Esas manos que siguieron cocinando, tejiendo, acompañando las tareas de la niña que fue creciendo hasta convertirse en una hermosa joven que ya tomaba sus decisiones, estudiaba medicina, militaba, se enamoraba, paría su propia niña, guardaba otra vida en su vientre…
Y entonces… el rayo maldito que partió la historia del país generoso que había recibido a los inmigrantes con la promesa de un futuro.
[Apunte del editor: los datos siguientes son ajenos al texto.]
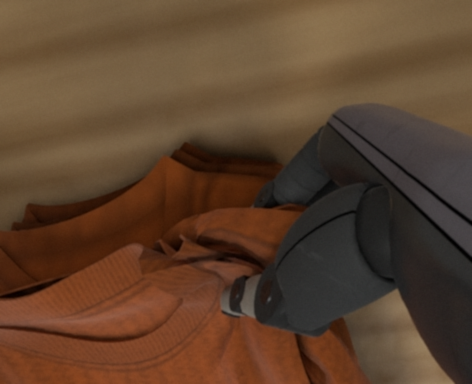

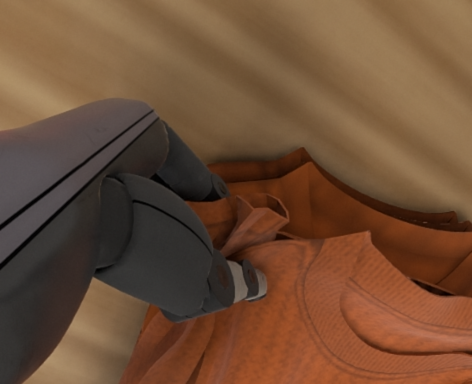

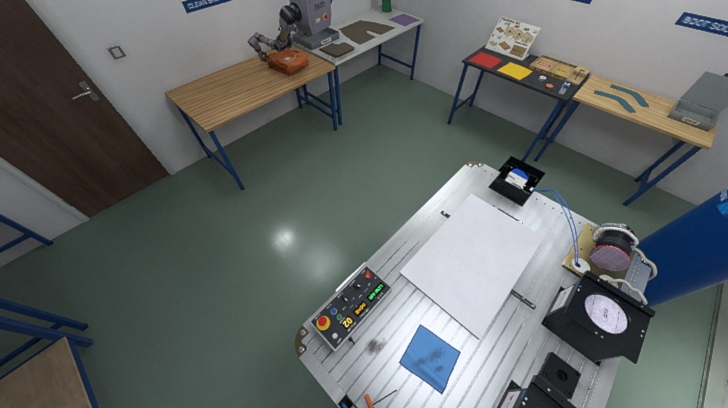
El monstruo de las mil cabezas, el terrorismo de estado, el 6 de octubre de 1978 arrebató a la niña-ya mujer, a su compañero y a la familia que habían empezado a construir. A la pequeña Mariana, de quince meses de edad, la devolvió a su familia unas horas después.
Esas manos de Rosa tuvieron que secar sus lágrimas, golpear innumerables puertas, firmar hábeas corpus, atar un pañuelo blanco sobre su cabeza para marchar en círculos alrededor de la Pirámide de la Plaza de Mayo. Y buscar y encontrar otras manos encendidas del más tremendo dolor y del más inmenso amor. Dolor y amor infinitos, interminables.
Esas manos de Rosa, estrechadas en la ronda de manos que encontró en su camino, siguieron buscando, viajando, escribiendo manifiestos-carteles-ideas, acariciando al nieto nacido en cautiverio y recuperado veinte años después. Trabajando en la búsqueda de todos los que falta encontrar, siempre, hasta el fin.
En esas manos está inscripta la historia más terrible. Como un tatuaje, indeleble.
Esas manos nunca dejaron de vivir para la vida.